Q5. Discuss in brief about salt spray test for testing corrosion.


  • 1. A common corrosion test technique to evaluate the corrosion resistance of materials and surface coatings is the salt spray test.
  • 2. Often, the materials being examined are metallic and have a surface coating that is meant to protect the underlying metal from corrosion.
  • 3. To assess if the coating is suitable for use as a protective finish, coated samples undergo an accelerated corrosion test that causes a corrosive attack.
  • 4. After a predetermined amount of time, corrosion goods’ appearance is assessed.
  • 5. The length of the test depends on how well the coating resists corrosion; generally speaking, the better the coating resists corrosion, the longer the testing period is before deterioration appears.
  • 6. Popularity of salt spray testing is attributed to its affordability, speed, high level of standardization, and dependability.
  • 7. Phosphorylated surfaces, zinc and zinc alloy plating, chromium, nickel, and organic coatings are typically tested with salt spray.

Q6. What do you understand by scanning electron microscope (SEM) ?

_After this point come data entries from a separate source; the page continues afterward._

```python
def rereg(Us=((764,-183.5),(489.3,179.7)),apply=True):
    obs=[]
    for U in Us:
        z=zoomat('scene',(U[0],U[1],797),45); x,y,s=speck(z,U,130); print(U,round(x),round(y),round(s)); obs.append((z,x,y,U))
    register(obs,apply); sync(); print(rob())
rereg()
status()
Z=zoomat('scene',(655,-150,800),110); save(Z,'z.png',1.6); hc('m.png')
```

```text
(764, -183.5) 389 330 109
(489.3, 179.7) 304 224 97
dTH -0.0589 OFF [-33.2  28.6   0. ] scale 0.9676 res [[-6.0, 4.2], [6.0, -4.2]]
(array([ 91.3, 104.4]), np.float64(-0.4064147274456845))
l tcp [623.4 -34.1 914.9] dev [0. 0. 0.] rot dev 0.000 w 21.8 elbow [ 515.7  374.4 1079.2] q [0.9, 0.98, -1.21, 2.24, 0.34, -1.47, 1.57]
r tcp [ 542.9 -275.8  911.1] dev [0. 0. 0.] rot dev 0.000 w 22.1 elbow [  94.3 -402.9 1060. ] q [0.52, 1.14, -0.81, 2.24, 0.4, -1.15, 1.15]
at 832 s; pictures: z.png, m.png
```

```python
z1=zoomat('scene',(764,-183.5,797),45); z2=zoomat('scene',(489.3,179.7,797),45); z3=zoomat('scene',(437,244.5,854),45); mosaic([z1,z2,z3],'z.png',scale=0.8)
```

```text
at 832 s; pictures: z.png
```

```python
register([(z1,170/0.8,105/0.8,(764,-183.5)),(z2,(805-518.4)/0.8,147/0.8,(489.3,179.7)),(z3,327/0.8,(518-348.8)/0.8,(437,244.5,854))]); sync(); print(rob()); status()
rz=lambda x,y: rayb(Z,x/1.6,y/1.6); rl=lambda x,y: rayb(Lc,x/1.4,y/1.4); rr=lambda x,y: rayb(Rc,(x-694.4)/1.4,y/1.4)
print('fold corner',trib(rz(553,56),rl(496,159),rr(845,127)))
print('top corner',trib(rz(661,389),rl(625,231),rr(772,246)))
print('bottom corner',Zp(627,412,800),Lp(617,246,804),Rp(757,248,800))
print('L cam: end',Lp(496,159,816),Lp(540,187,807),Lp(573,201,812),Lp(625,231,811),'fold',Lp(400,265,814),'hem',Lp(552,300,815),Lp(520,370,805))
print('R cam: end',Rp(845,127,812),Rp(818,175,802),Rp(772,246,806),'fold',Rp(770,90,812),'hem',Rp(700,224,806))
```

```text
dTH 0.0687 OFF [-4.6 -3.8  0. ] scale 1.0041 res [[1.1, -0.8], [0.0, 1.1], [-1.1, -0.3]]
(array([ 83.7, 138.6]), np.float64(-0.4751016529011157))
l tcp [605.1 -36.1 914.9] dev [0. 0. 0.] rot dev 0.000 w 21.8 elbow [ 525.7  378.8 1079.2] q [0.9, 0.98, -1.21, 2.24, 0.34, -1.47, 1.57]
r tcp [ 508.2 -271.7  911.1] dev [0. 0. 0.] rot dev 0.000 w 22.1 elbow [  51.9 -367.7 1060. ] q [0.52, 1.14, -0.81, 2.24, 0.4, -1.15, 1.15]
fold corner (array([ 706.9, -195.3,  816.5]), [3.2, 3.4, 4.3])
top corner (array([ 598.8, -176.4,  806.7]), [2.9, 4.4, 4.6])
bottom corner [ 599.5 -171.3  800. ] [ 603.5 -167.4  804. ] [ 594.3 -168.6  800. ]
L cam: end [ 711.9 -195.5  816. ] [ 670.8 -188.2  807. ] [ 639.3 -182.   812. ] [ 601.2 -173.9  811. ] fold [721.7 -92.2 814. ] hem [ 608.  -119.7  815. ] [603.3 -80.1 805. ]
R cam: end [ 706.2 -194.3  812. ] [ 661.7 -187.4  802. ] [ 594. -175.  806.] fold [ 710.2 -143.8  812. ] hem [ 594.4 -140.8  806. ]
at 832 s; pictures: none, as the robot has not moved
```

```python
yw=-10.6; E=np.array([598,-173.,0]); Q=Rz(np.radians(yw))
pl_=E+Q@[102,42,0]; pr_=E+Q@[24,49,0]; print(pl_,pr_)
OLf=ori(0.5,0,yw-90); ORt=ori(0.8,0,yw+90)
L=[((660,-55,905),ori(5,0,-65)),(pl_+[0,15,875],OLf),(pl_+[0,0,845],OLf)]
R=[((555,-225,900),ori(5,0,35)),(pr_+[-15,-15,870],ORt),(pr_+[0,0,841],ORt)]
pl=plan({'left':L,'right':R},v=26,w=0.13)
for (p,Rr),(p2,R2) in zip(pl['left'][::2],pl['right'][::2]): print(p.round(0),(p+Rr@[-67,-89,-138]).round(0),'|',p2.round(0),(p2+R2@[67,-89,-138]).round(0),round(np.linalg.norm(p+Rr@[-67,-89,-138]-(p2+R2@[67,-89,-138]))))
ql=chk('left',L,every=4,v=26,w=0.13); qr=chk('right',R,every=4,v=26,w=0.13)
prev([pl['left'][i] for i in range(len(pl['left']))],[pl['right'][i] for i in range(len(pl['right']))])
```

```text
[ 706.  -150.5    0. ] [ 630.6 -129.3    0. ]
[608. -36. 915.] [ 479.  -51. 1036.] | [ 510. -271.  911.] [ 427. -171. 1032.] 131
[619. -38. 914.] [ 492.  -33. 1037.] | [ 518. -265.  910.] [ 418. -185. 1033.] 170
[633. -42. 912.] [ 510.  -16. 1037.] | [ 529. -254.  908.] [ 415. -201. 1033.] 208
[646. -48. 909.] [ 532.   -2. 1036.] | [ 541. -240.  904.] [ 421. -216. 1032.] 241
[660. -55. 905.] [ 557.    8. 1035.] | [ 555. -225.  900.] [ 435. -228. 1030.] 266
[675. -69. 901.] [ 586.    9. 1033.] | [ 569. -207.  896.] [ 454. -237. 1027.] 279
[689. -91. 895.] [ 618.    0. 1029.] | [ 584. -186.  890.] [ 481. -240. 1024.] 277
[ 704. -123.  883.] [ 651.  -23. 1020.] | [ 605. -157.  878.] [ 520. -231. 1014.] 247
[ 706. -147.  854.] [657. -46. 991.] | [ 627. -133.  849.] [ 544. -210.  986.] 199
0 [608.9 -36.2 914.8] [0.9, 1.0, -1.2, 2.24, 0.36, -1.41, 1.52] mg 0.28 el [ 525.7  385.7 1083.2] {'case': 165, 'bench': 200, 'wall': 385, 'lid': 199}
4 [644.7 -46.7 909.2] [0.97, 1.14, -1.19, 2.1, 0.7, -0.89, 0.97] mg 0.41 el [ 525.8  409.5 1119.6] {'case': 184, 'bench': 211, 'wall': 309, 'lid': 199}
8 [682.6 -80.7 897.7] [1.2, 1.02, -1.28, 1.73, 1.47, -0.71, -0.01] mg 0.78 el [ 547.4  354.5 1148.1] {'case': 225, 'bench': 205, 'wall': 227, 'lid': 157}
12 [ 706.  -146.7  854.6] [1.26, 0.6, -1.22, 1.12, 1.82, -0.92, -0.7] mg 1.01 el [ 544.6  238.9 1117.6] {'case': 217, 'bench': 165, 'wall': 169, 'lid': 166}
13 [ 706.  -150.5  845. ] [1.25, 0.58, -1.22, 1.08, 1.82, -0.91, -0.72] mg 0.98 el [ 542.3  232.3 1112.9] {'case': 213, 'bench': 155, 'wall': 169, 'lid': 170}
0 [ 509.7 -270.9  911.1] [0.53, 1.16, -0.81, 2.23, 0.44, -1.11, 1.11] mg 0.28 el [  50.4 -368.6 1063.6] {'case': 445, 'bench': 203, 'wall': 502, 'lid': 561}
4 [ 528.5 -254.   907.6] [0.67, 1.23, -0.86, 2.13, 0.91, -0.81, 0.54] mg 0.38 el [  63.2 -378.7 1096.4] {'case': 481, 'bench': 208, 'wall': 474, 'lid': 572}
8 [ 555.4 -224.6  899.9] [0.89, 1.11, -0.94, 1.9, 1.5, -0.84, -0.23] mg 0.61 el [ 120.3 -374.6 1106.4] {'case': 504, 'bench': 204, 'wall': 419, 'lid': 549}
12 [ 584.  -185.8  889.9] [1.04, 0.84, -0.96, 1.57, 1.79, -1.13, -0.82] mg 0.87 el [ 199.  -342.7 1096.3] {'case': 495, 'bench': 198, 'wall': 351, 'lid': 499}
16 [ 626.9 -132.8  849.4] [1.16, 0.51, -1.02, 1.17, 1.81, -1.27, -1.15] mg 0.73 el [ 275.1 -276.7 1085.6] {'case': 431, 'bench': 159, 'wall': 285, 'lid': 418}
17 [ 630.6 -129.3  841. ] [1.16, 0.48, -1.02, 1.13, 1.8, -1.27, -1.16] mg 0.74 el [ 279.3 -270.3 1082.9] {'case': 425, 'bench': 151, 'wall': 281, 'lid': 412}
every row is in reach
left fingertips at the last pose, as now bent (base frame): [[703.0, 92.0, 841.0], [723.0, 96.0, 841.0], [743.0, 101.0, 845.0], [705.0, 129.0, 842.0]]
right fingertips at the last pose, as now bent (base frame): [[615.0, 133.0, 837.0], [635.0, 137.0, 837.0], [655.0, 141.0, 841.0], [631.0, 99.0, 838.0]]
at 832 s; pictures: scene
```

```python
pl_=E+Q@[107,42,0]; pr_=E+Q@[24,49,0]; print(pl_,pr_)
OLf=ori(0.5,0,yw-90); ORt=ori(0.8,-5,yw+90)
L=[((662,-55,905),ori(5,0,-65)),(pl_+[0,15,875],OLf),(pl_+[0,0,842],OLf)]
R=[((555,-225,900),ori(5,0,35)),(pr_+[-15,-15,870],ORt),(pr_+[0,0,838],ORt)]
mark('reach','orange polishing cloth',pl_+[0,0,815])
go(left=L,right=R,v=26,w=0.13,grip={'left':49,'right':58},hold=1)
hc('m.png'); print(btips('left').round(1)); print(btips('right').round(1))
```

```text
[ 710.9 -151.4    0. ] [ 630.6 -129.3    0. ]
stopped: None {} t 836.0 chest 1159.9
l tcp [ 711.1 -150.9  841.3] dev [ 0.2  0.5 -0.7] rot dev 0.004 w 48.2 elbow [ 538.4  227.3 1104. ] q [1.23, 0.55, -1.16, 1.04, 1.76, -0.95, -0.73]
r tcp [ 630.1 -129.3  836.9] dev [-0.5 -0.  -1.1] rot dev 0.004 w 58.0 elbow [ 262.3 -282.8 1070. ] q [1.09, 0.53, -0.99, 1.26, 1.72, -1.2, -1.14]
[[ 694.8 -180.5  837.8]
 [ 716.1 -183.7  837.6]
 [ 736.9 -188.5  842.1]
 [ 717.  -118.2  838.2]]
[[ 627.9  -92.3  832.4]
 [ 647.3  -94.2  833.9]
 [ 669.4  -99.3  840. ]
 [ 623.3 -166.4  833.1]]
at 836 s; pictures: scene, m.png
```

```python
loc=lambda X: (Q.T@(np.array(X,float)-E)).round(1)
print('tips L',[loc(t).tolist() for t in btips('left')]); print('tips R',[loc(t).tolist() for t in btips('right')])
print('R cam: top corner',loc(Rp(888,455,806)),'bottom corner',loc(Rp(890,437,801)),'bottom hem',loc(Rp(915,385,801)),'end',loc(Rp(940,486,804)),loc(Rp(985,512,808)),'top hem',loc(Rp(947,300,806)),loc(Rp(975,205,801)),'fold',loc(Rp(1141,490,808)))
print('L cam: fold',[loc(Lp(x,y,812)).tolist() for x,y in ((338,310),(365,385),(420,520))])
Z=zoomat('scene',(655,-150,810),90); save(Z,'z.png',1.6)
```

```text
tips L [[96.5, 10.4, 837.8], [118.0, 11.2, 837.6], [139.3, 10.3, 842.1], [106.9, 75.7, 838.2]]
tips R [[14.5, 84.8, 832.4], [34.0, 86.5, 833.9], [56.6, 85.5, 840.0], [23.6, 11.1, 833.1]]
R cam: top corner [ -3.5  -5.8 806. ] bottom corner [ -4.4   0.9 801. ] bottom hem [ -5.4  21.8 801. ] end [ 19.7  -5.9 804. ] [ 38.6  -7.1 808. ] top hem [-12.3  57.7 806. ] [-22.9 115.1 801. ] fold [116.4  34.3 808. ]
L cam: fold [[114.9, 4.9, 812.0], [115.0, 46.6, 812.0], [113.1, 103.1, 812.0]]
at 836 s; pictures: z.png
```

  • 1. A scanning electron microscope is a kind of electron microscope that scans the surface of a material to obtain images of it.
  • 2. As the electrons contact with the atoms in the sample, different signals emerge that provide details about the sample’s surface topography and composition.
  • 3. An image is created by combining the intensity of the detected signal with the position of the electron beam as it is scanned in a raster scan pattern.
  • 4. In SEM, secondary electron detectors are used to catch secondary electrons that atoms stimulated by the electron beam produce.
  • 5. Specimen topography influences, among other things, the quantity of secondary electrons that may be detected and, consequently, the signal intensity.